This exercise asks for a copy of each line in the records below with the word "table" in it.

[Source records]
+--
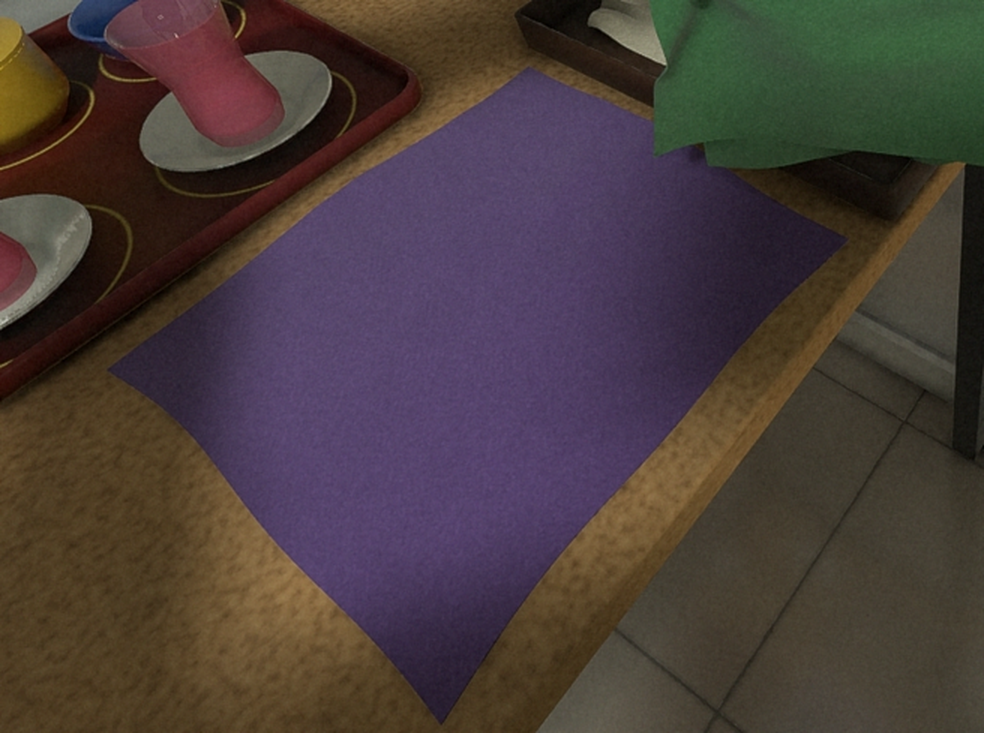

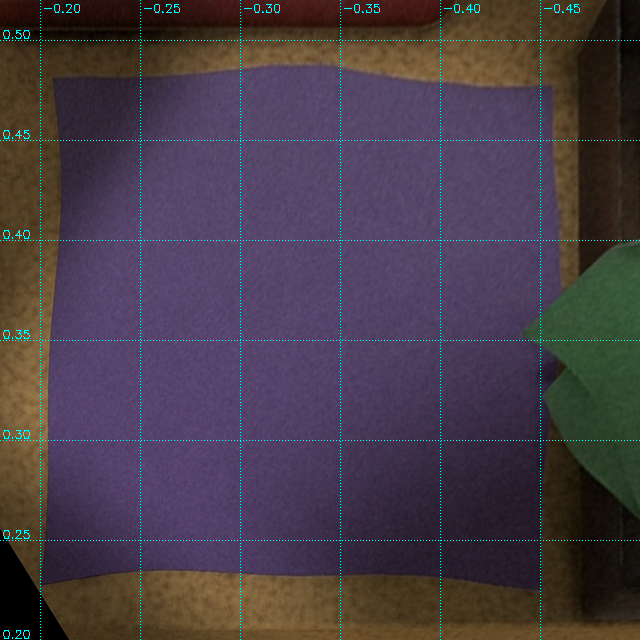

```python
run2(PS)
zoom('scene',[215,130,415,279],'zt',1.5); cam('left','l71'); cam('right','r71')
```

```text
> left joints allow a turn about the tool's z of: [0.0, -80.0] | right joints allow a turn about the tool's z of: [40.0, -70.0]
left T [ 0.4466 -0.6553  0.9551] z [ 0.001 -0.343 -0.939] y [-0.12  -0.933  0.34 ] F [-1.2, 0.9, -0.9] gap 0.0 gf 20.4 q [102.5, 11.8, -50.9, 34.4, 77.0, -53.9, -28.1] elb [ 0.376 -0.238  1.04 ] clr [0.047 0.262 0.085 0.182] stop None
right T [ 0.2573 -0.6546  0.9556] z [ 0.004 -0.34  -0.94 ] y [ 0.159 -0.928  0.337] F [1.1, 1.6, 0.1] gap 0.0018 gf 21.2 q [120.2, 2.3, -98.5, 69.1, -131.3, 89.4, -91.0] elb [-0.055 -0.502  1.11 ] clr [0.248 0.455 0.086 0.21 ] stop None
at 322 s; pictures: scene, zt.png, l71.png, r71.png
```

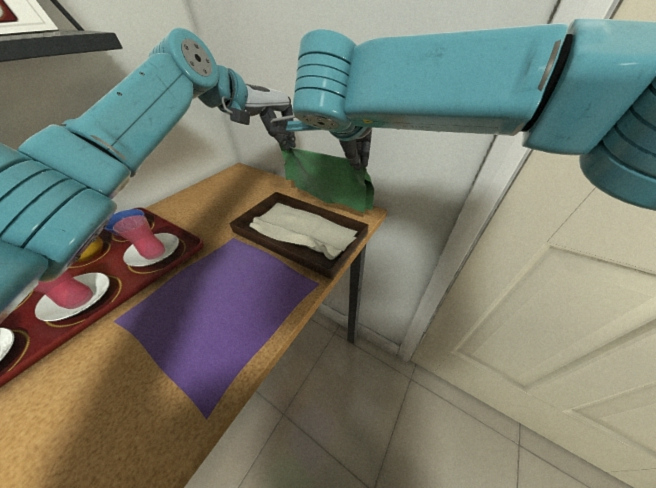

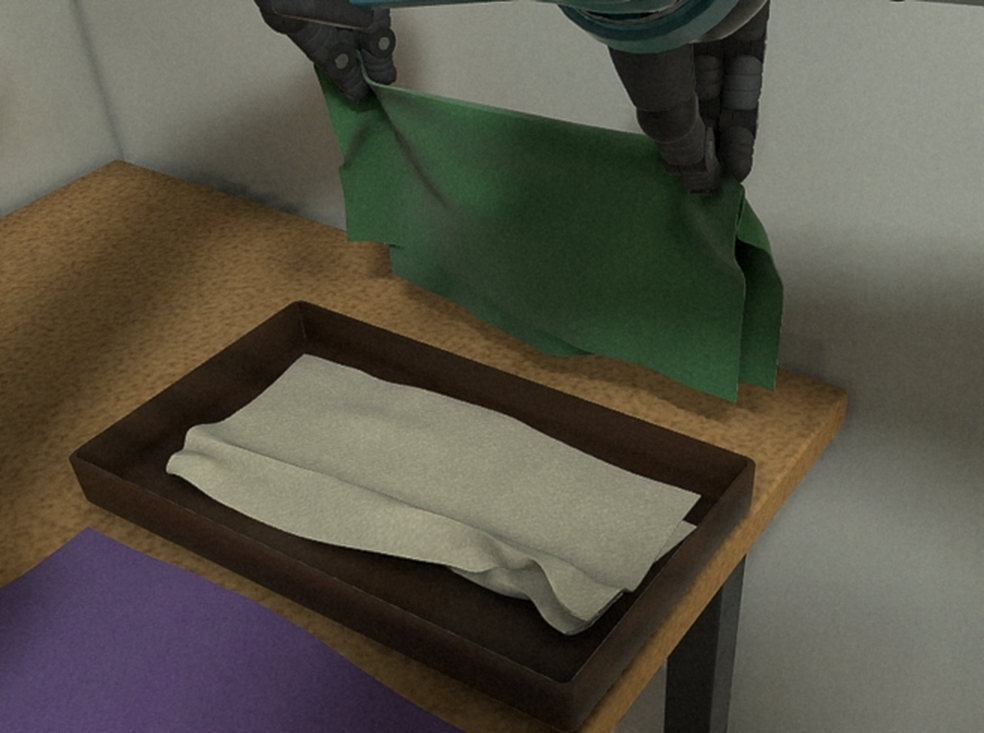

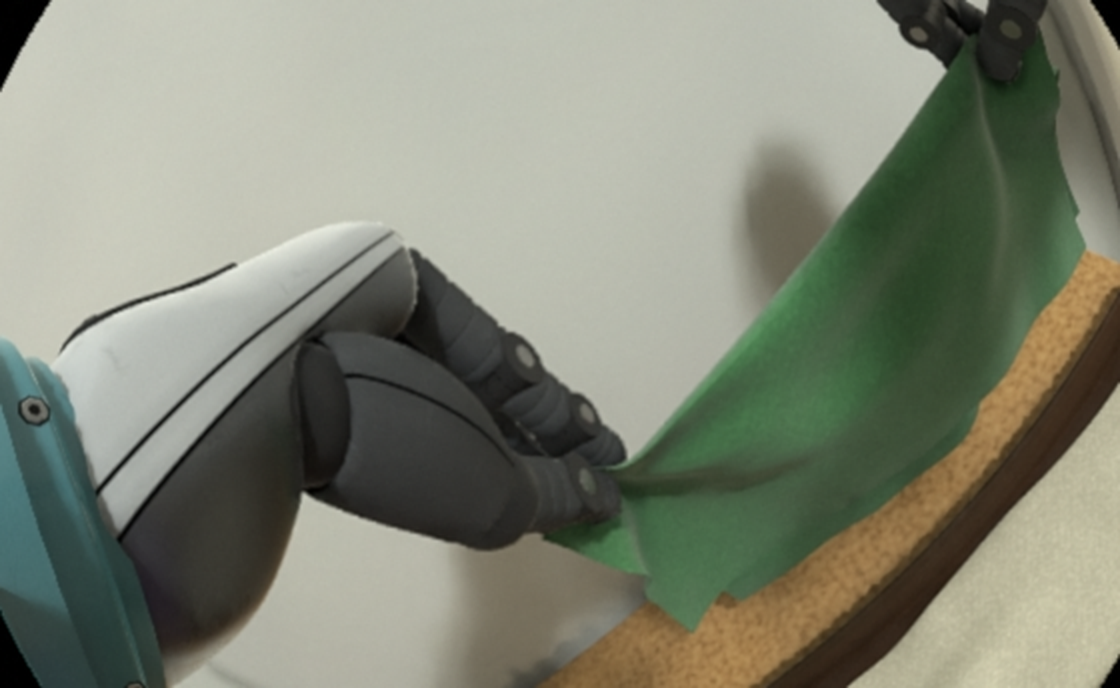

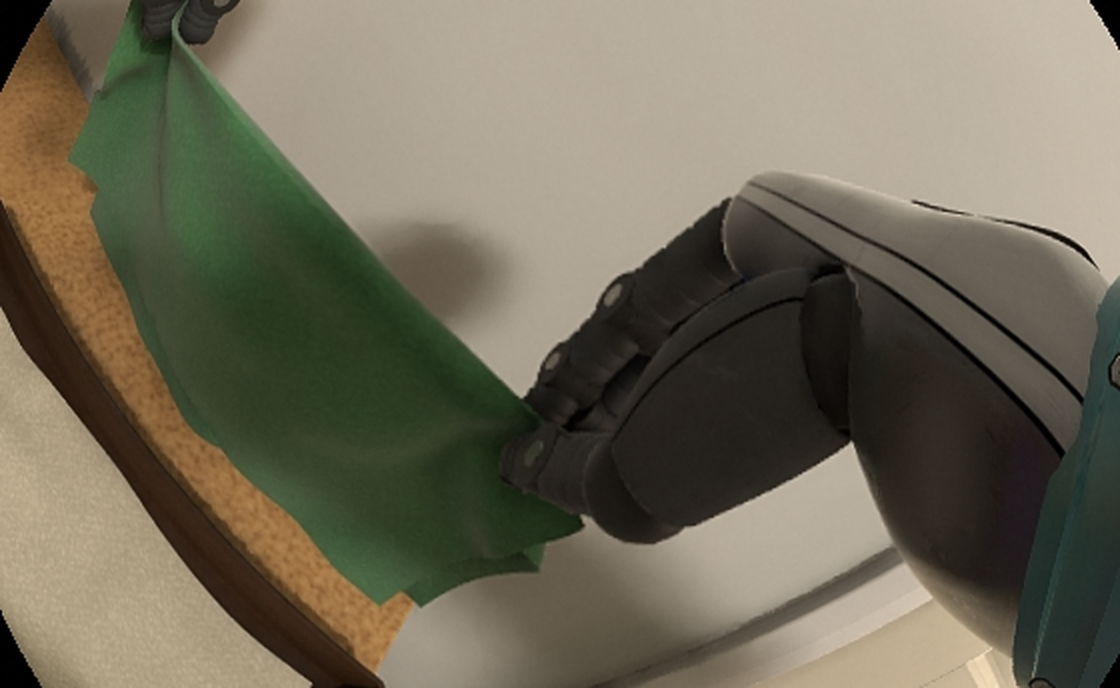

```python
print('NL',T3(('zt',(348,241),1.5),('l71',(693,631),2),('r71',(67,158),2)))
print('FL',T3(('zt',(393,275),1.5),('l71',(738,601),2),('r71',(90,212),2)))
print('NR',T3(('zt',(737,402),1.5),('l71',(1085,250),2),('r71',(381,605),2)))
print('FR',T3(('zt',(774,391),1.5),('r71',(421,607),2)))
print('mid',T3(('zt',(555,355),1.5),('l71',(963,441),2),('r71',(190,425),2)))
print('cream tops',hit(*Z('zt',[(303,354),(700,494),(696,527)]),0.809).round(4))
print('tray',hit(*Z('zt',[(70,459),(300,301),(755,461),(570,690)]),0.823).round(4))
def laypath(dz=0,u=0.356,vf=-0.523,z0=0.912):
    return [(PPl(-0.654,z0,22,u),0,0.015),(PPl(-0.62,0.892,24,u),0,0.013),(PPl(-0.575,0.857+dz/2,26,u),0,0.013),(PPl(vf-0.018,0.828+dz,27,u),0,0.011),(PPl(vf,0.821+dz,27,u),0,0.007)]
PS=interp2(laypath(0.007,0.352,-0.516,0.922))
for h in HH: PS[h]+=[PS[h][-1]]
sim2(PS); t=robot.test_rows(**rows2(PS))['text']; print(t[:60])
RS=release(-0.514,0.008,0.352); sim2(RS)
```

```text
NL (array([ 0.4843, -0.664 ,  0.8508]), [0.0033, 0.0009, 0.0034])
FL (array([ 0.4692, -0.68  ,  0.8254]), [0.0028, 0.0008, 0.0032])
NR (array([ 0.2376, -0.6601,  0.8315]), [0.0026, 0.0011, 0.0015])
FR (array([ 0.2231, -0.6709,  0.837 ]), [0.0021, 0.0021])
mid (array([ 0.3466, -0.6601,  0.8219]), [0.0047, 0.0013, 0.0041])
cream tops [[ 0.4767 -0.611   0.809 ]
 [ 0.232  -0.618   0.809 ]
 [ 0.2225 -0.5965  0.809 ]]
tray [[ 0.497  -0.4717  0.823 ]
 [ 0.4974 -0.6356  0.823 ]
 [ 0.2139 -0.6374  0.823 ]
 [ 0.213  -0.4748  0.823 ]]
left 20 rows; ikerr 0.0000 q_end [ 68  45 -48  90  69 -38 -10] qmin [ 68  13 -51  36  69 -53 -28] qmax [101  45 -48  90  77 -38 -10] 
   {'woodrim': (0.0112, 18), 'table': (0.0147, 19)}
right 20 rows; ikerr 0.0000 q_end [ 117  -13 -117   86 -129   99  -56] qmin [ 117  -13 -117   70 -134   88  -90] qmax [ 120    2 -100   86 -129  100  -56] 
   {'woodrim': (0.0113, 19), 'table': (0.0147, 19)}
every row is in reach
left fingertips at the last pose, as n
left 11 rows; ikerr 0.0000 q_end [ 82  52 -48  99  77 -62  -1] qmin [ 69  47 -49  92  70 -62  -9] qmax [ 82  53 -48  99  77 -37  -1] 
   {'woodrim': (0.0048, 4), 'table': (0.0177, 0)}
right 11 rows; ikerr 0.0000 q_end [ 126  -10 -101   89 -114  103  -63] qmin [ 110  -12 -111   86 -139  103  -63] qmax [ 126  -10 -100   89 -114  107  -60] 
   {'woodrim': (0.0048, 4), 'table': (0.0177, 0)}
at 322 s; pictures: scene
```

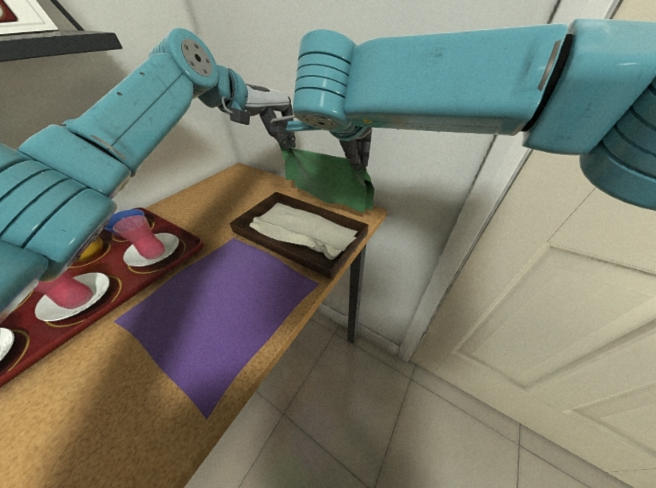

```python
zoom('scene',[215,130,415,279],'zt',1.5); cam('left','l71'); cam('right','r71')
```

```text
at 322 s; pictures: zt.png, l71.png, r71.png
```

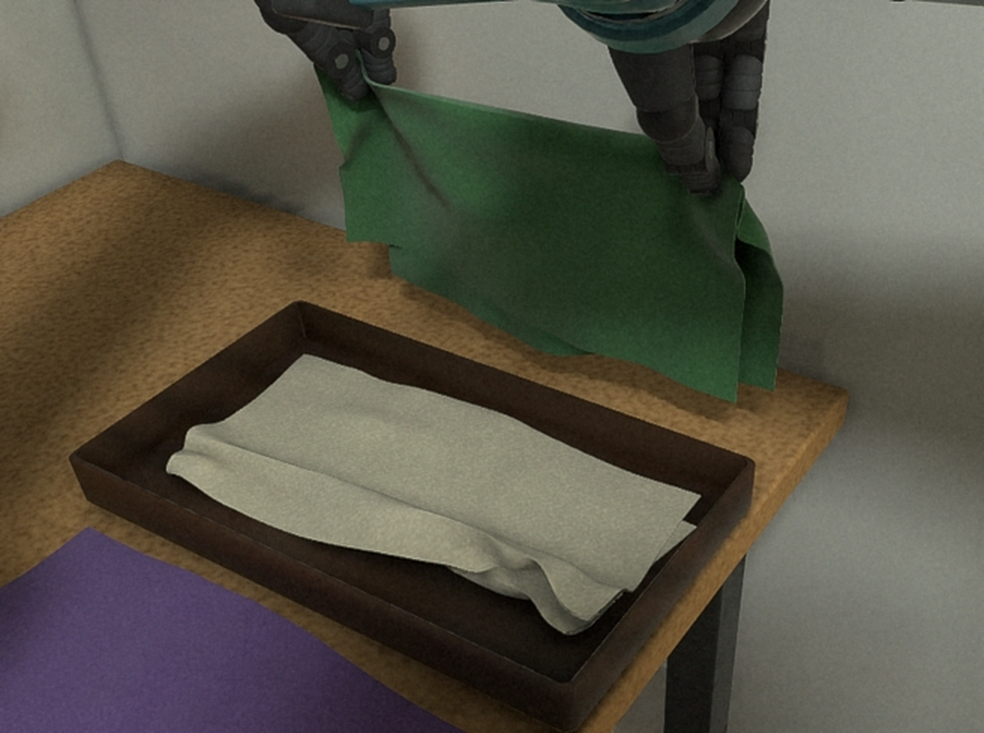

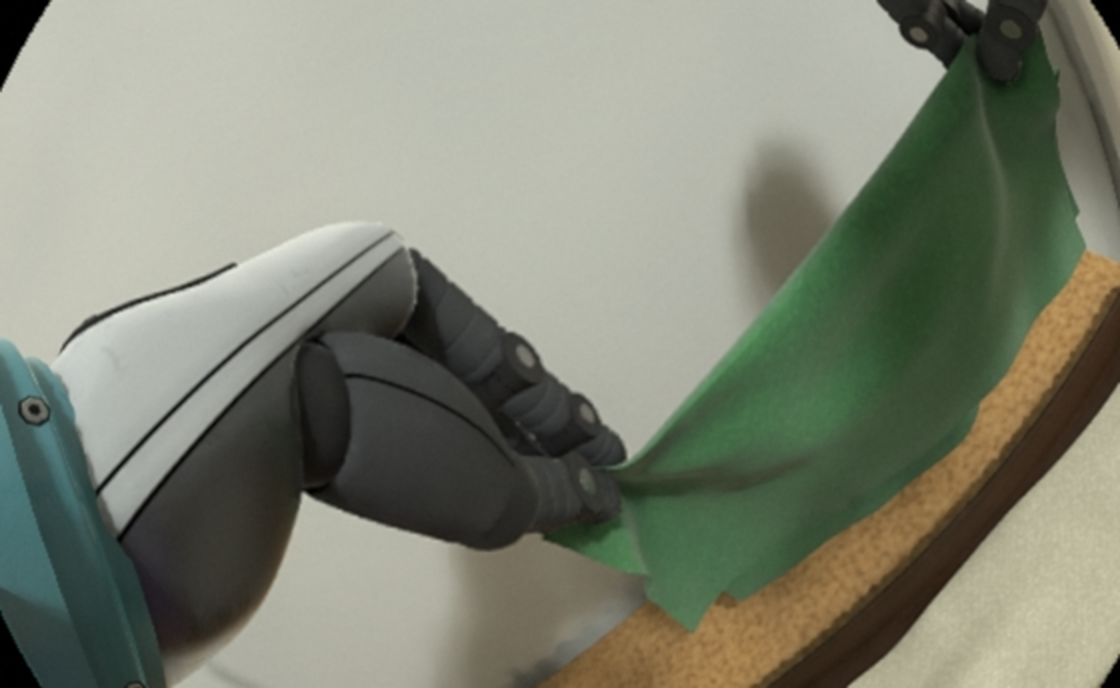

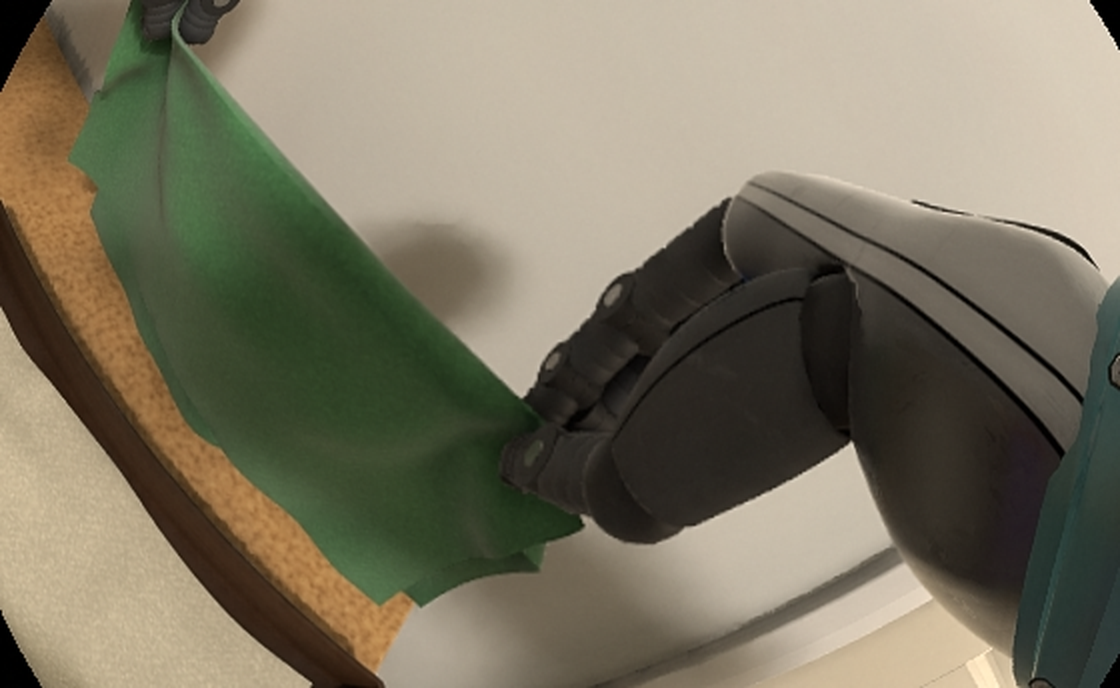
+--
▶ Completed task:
   {'woodrim': (0.0112, 18), 'table': (0.0147, 19)}
   {'woodrim': (0.0113, 19), 'table': (0.0147, 19)}
   {'woodrim': (0.0048, 4), 'table': (0.0177, 0)}
   {'woodrim': (0.0048, 4), 'table': (0.0177, 0)}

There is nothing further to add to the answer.